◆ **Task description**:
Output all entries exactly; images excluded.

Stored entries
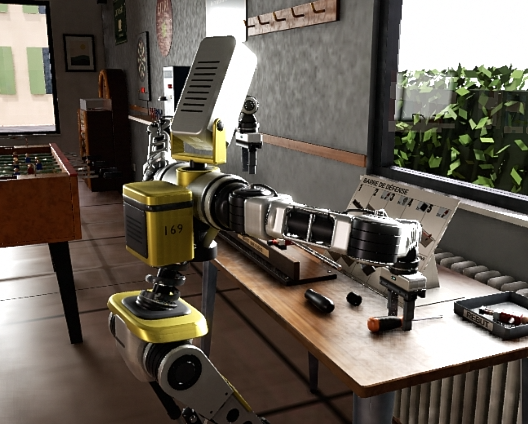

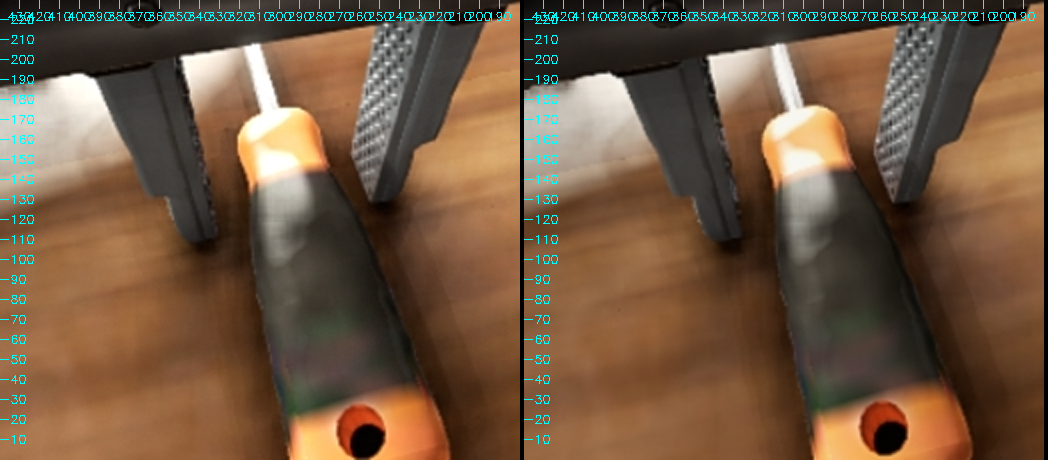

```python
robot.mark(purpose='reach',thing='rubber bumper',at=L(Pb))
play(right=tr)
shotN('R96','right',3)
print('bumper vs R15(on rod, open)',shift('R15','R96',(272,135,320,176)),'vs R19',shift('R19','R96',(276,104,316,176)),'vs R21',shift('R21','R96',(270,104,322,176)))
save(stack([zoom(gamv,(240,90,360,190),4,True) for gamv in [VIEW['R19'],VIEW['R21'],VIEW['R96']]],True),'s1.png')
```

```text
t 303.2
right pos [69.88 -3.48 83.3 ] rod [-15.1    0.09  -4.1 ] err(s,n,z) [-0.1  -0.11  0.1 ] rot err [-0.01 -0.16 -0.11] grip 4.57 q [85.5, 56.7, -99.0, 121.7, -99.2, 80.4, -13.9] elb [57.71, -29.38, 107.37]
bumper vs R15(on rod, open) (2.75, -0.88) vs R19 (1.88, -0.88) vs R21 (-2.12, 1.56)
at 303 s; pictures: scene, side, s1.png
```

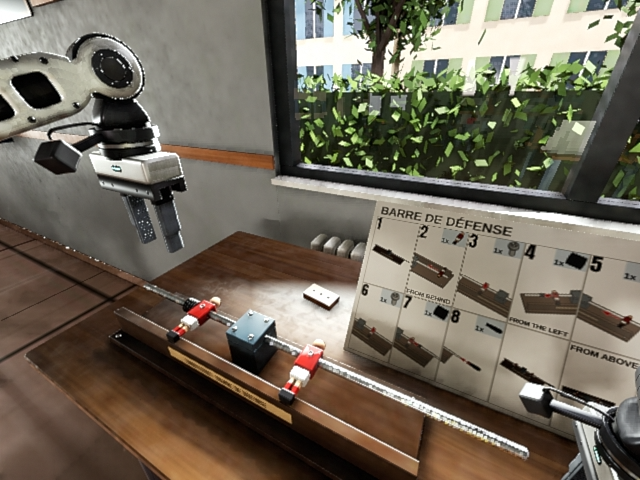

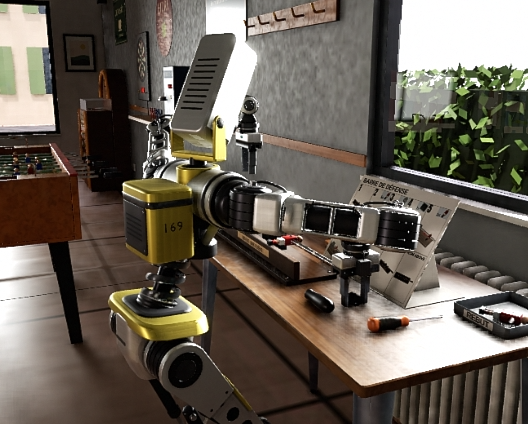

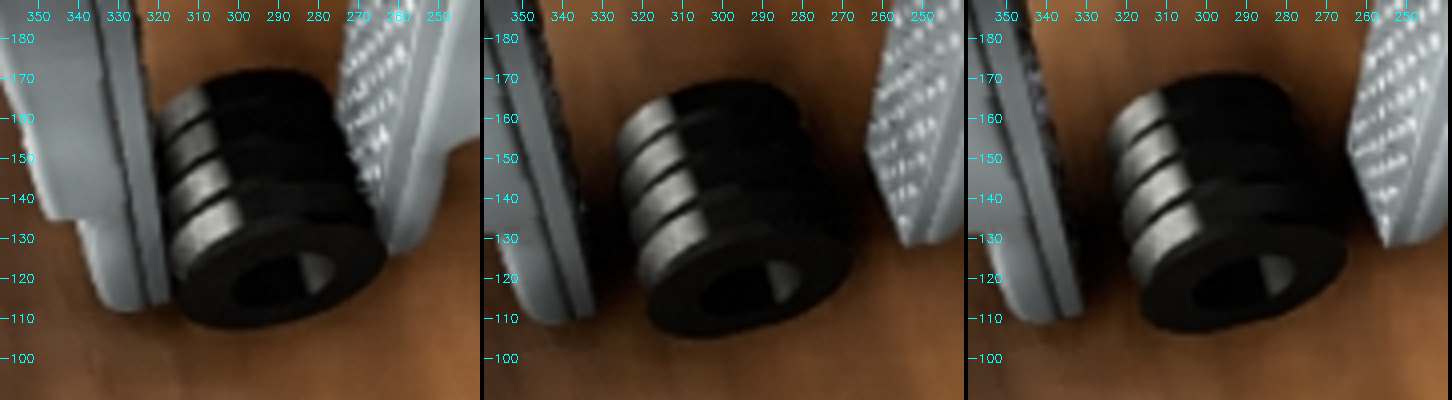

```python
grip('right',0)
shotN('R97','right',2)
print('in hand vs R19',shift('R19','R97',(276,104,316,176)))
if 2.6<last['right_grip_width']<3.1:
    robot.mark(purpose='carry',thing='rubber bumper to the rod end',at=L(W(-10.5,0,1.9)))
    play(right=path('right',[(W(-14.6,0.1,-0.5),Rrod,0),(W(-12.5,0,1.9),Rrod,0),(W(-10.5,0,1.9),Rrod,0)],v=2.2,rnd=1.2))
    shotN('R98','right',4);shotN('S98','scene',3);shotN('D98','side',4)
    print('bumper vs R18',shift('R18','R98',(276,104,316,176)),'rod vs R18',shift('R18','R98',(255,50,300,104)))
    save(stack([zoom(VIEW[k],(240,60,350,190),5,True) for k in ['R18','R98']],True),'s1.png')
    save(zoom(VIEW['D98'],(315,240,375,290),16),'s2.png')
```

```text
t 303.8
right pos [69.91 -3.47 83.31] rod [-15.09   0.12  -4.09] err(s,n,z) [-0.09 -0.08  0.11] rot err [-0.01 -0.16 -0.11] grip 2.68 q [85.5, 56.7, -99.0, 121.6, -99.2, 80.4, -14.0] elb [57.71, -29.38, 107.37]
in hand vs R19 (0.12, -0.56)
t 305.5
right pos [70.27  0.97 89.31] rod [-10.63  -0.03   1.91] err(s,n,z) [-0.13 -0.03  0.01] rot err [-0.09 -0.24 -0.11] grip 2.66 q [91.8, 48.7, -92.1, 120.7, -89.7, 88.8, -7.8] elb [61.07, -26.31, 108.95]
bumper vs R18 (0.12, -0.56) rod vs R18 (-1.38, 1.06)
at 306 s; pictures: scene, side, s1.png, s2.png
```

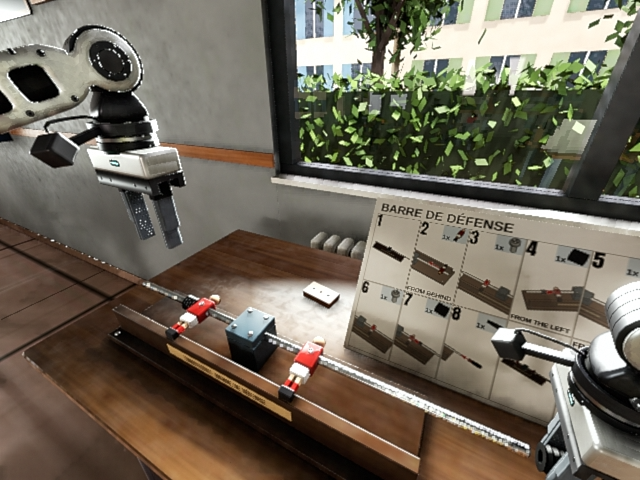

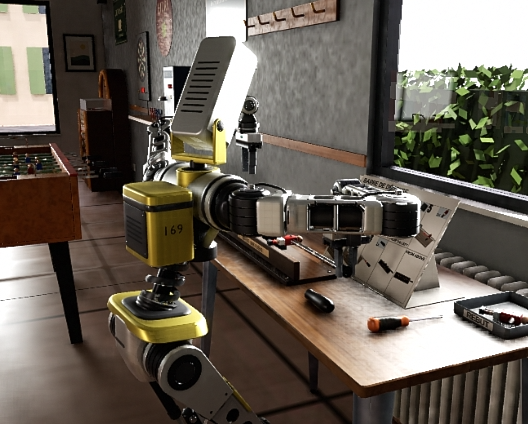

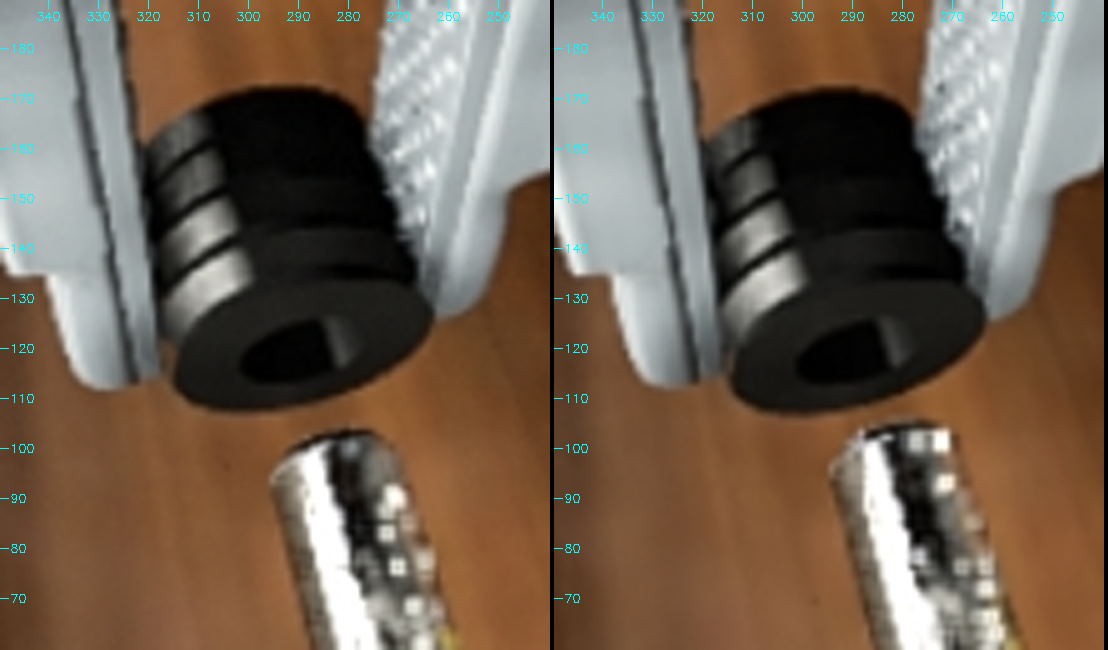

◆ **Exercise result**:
```python
robot.mark(purpose='reach',thing='rubber bumper',at=L(Pb))
play(right=tr)
shotN('R96','right',3)
print('bumper vs R15(on rod, open)',shift('R15','R96',(272,135,320,176)),'vs R19',shift('R19','R96',(276,104,316,176)),'vs R21',shift('R21','R96',(270,104,322,176)))
save(stack([zoom(gamv,(240,90,360,190),4,True) for gamv in [VIEW['R19'],VIEW['R21'],VIEW['R96']]],True),'s1.png')
```

```text
t 303.2
right pos [69.88 -3.48 83.3 ] rod [-15.1    0.09  -4.1 ] err(s,n,z) [-0.1  -0.11  0.1 ] rot err [-0.01 -0.16 -0.11] grip 4.57 q [85.5, 56.7, -99.0, 121.7, -99.2, 80.4, -13.9] elb [57.71, -29.38, 107.37]
bumper vs R15(on rod, open) (2.75, -0.88) vs R19 (1.88, -0.88) vs R21 (-2.12, 1.56)
at 303 s; pictures: scene, side, s1.png
```




```python
grip('right',0)
shotN('R97','right',2)
print('in hand vs R19',shift('R19','R97',(276,104,316,176)))
if 2.6<last['right_grip_width']<3.1:
    robot.mark(purpose='carry',thing='rubber bumper to the rod end',at=L(W(-10.5,0,1.9)))
    play(right=path('right',[(W(-14.6,0.1,-0.5),Rrod,0),(W(-12.5,0,1.9),Rrod,0),(W(-10.5,0,1.9),Rrod,0)],v=2.2,rnd=1.2))
    shotN('R98','right',4);shotN('S98','scene',3);shotN('D98','side',4)
    print('bumper vs R18',shift('R18','R98',(276,104,316,176)),'rod vs R18',shift('R18','R98',(255,50,300,104)))
    save(stack([zoom(VIEW[k],(240,60,350,190),5,True) for k in ['R18','R98']],True),'s1.png')
    save(zoom(VIEW['D98'],(315,240,375,290),16),'s2.png')
```

```text
t 303.8
right pos [69.91 -3.47 83.31] rod [-15.09   0.12  -4.09] err(s,n,z) [-0.09 -0.08  0.11] rot err [-0.01 -0.16 -0.11] grip 2.68 q [85.5, 56.7, -99.0, 121.6, -99.2, 80.4, -14.0] elb [57.71, -29.38, 107.37]
in hand vs R19 (0.12, -0.56)
t 305.5
right pos [70.27  0.97 89.31] rod [-10.63  -0.03   1.91] err(s,n,z) [-0.13 -0.03  0.01] rot err [-0.09 -0.24 -0.11] grip 2.66 q [91.8, 48.7, -92.1, 120.7, -89.7, 88.8, -7.8] elb [61.07, -26.31, 108.95]
bumper vs R18 (0.12, -0.56) rod vs R18 (-1.38, 1.06)
at 306 s; pictures: scene, side, s1.png, s2.png
```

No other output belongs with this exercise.